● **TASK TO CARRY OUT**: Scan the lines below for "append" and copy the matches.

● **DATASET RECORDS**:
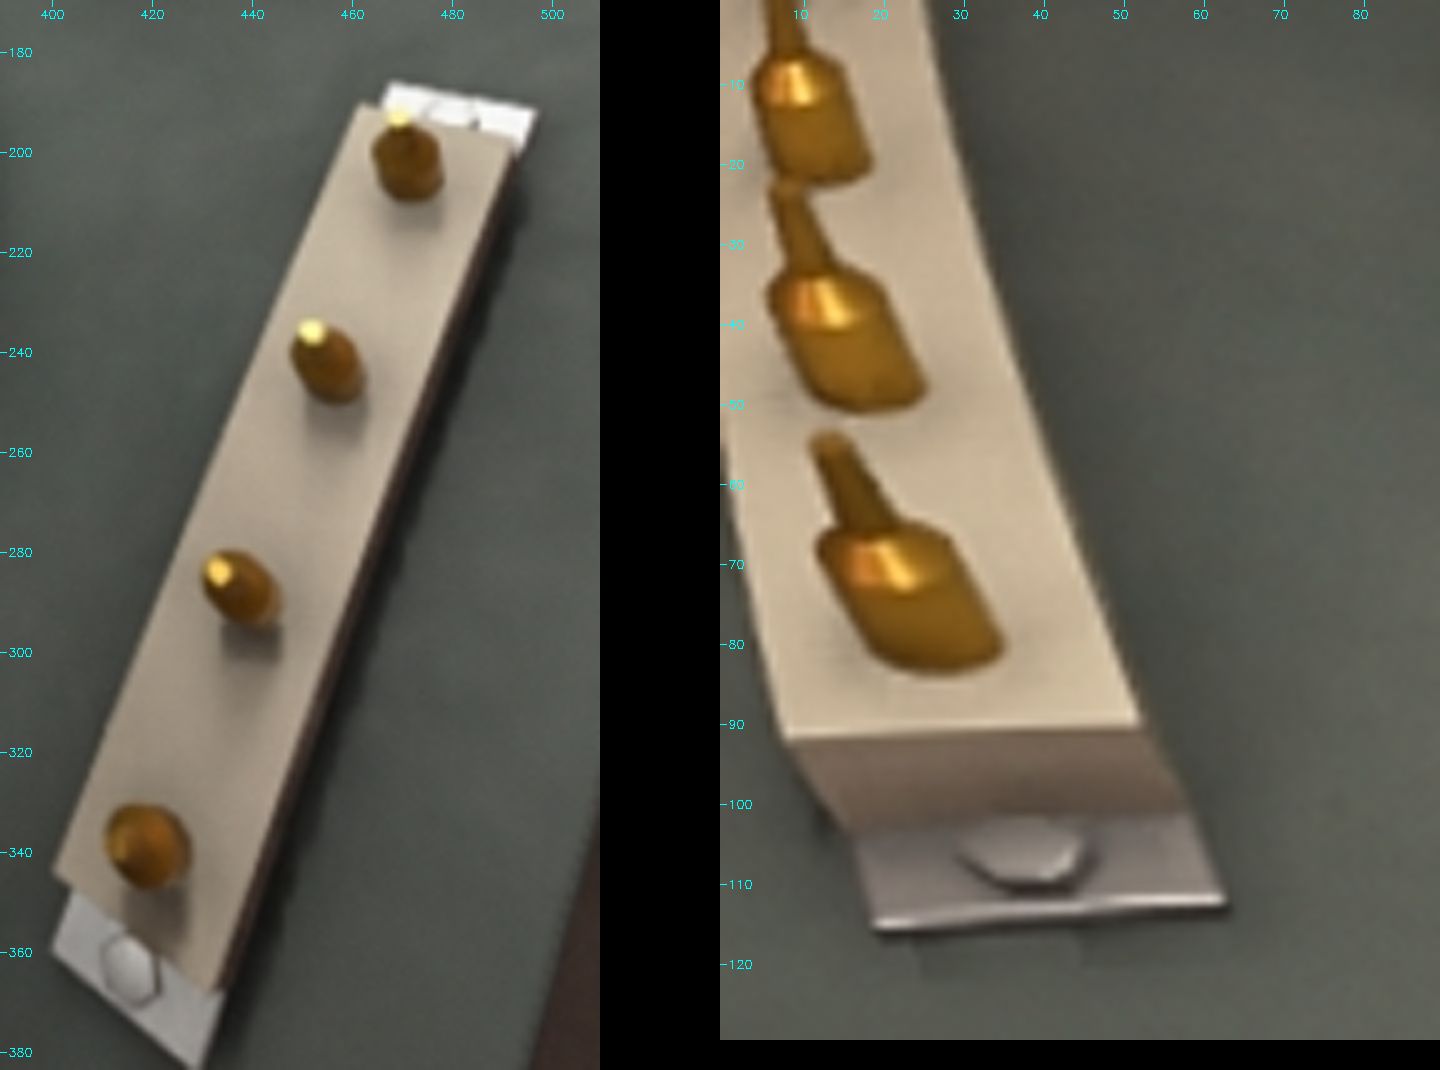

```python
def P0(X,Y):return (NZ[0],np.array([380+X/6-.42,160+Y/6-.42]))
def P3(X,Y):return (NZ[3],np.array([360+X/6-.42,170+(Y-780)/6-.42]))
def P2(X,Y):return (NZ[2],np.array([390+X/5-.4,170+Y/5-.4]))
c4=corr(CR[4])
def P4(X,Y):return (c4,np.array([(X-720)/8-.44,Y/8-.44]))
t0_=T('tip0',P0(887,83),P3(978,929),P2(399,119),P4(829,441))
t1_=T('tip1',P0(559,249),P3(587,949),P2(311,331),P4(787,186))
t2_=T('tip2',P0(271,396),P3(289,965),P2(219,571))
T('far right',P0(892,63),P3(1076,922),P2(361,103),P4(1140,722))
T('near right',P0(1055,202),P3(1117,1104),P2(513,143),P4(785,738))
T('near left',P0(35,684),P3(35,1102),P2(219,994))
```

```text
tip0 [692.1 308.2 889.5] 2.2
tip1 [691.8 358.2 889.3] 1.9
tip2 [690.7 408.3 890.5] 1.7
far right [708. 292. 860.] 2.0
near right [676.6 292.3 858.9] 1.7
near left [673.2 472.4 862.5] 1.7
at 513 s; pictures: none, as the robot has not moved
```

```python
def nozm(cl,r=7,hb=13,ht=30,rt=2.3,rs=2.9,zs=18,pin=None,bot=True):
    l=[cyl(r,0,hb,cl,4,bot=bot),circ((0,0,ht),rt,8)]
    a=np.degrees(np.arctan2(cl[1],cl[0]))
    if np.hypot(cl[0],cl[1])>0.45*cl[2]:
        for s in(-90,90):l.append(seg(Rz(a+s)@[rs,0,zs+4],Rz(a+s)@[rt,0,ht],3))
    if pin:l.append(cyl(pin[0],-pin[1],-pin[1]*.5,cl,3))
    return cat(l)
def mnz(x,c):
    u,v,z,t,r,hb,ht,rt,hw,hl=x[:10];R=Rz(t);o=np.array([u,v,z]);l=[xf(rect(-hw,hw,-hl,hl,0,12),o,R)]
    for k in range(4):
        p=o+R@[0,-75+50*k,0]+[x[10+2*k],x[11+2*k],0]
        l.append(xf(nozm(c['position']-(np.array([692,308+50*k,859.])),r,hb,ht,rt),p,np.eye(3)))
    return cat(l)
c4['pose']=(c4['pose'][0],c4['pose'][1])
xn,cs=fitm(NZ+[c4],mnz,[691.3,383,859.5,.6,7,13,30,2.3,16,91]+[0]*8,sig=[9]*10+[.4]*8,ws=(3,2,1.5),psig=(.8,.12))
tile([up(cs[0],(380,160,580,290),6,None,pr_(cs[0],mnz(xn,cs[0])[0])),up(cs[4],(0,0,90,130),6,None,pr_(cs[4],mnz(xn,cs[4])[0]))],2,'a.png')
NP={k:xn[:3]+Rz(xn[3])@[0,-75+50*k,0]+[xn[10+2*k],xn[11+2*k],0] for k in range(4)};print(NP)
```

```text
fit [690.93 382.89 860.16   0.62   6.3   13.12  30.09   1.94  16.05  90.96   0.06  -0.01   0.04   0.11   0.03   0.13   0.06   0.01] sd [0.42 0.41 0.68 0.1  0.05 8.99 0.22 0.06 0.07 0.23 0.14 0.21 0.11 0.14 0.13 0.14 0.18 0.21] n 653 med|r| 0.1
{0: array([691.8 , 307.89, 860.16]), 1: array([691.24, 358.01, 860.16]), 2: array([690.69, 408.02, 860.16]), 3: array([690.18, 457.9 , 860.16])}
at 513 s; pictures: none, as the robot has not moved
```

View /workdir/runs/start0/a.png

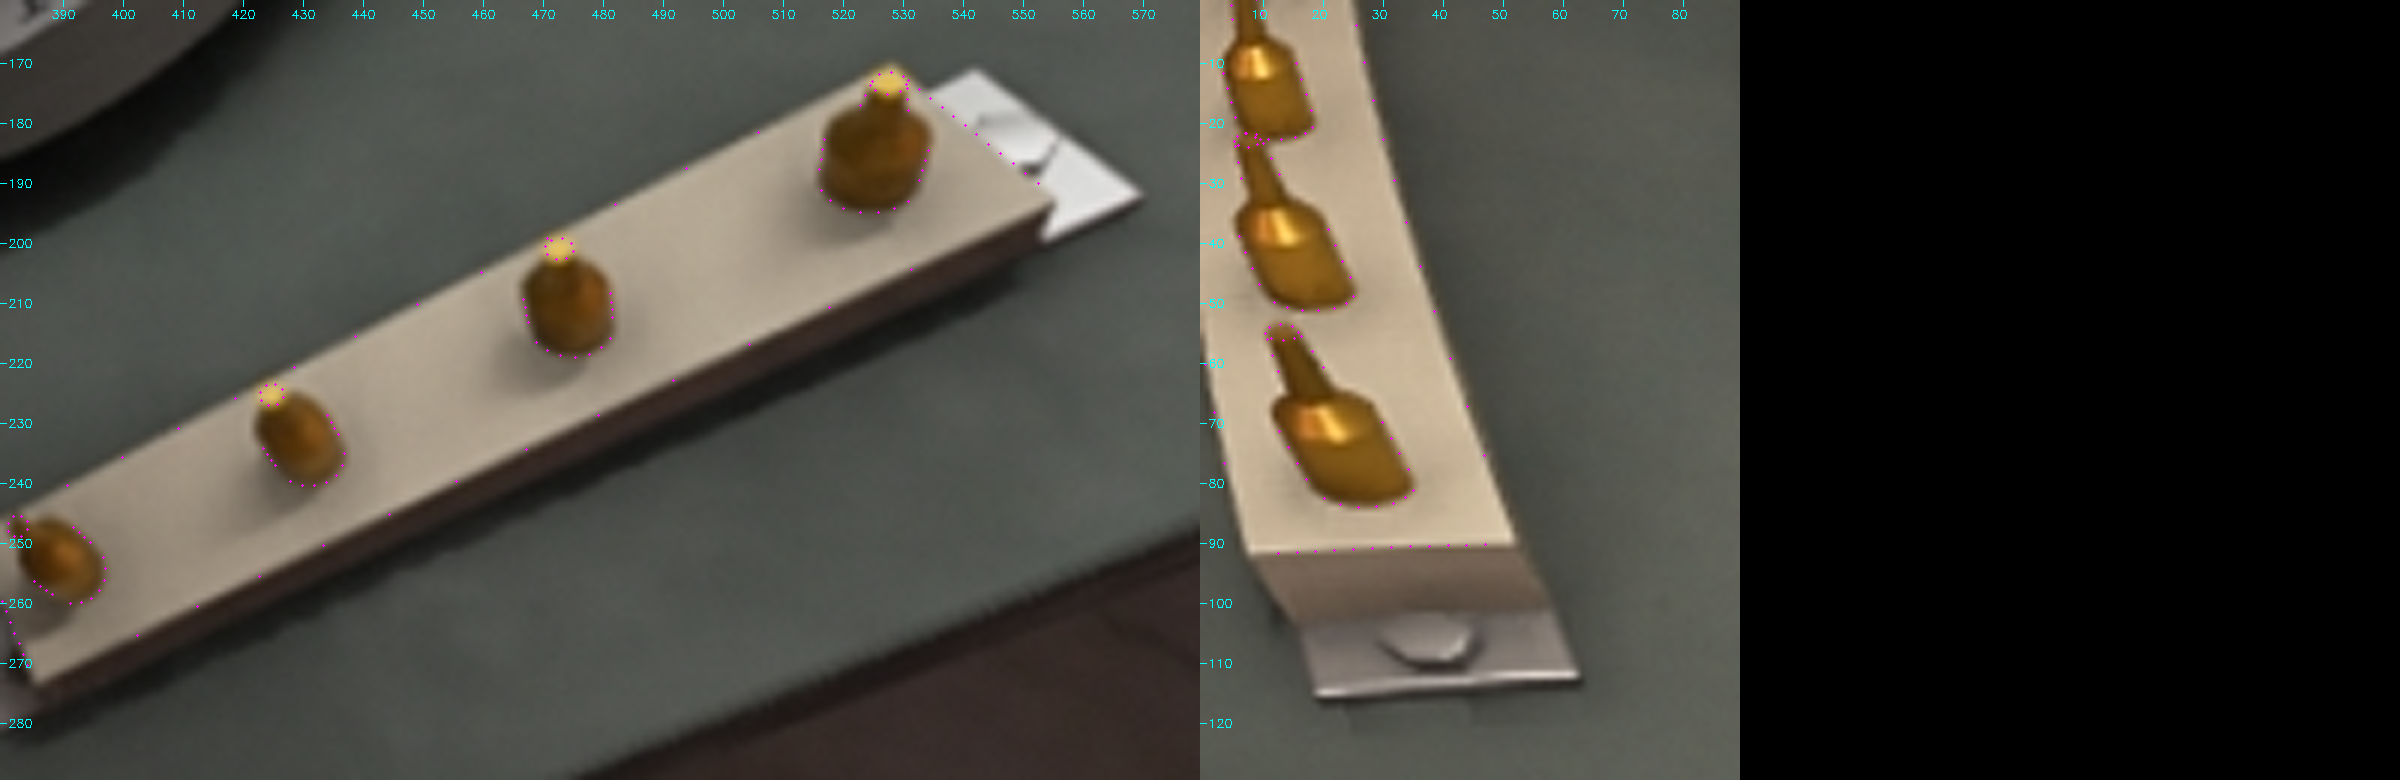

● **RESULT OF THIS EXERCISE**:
        for s in(-90,90):l.append(seg(Rz(a+s)@[rs,0,zs+4],Rz(a+s)@[rt,0,ht],3))
    if pin:l.append(cyl(pin[0],-pin[1],-pin[1]*.5,cl,3))
        l.append(xf(nozm(c['position']-(np.array([692,308+50*k,859.])),r,hb,ht,rt),p,np.eye(3)))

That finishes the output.